Learning and transition facilitator at Ryerson, Deena Shaffer, hosts Mood Routes every Tuesday from noon to 1:30 p.m. The gathering meets on the main floor of the SLC, and departs on a stroll to encourage students to get away from the computer, get walking, get talking and get to know local nature spots. According to the event page, this all-welcome nature walk “helps to restore concentration, uplift mood, decrease stress, build community, broaden perspective and spark creative thinking.”

Another program at Ryerson that aims to improve mental well-being on campus is called the RU Therapy Dog Program. Around five therapy dogs are available to cuddle and de-stress with students on the third floor of the SLC. It takes place on Wednesday from noon to 1:00 p.m. “I’ve used therapy dogs once and it was so much fun,” Benoit said. “The fact that they’re actually implementing things like this says a lot about Ryerson.”
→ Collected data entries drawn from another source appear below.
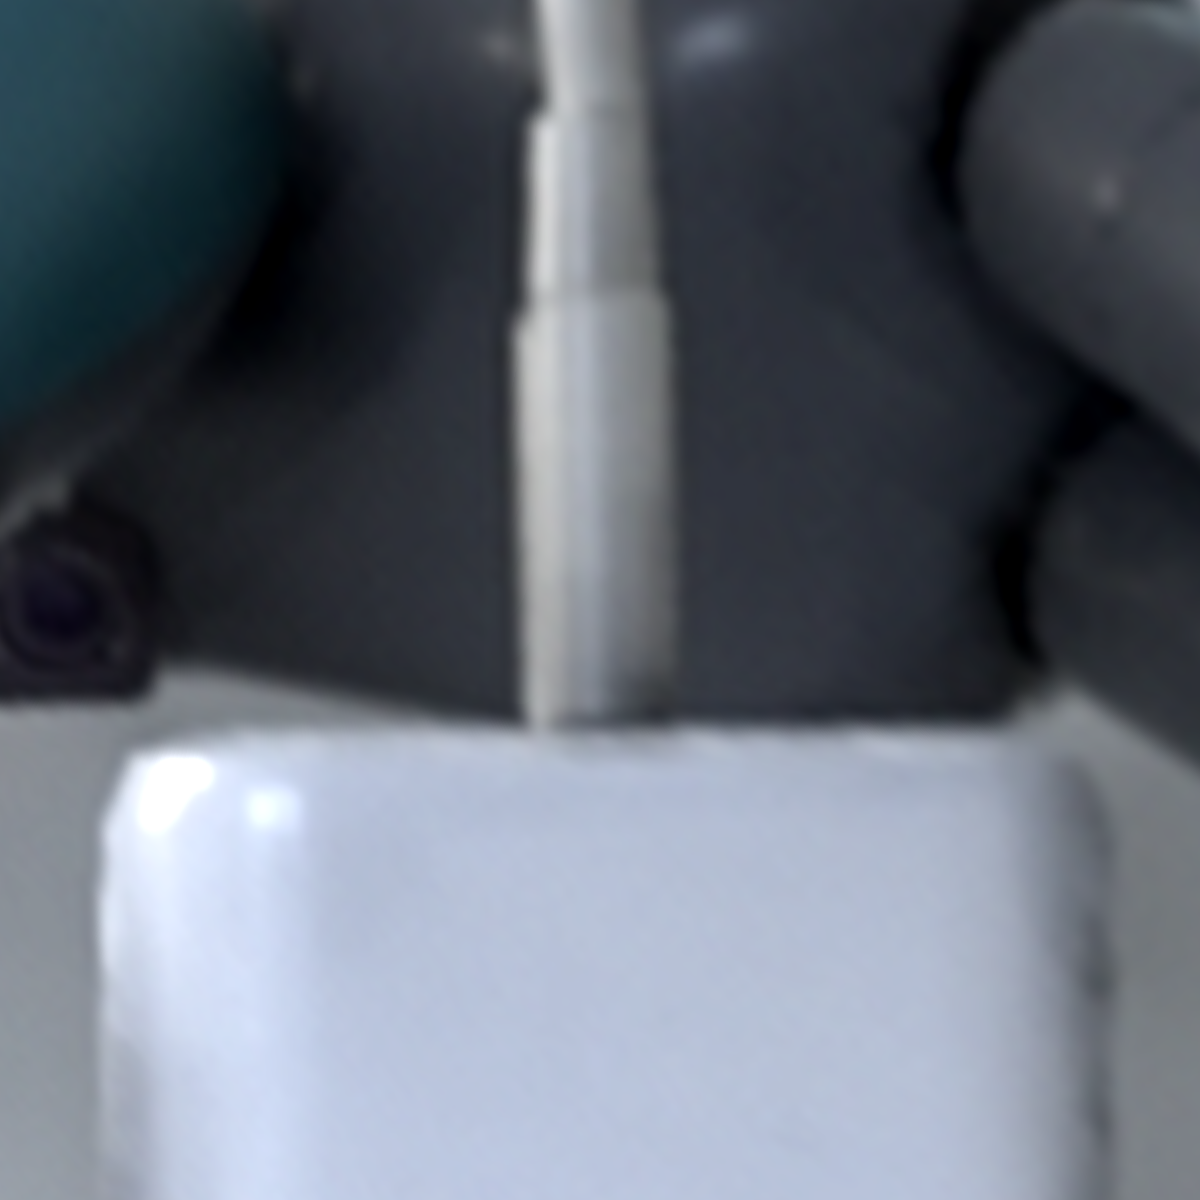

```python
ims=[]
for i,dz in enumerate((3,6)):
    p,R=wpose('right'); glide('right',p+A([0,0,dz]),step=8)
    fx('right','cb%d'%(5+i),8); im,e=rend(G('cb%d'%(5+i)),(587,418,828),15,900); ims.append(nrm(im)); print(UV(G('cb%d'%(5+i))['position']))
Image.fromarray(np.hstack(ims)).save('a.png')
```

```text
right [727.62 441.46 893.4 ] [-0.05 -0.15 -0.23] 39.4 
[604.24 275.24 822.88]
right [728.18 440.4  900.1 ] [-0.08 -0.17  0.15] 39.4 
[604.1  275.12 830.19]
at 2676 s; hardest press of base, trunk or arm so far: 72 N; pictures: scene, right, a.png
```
“If I ever do face mental health issues, I will use the services on campus to help,” said Benoit. “I have no shame.”

In Robert Nosworthy’s opinion as another Ryerson first-year student, many first-years often shy away from voicing their issues with mental health due to the stigma that follows it. “Not everyone is willing to open up because not everyone sees mental health as something to not be ashamed of,” he said. He added that there should be more coverage on stories about mental health to encourage students to seek the help they need.

Everyone’s Ryerson journey is different, and so is everyone’s transition. “Just remember you’re not alone,” said Fattahyani.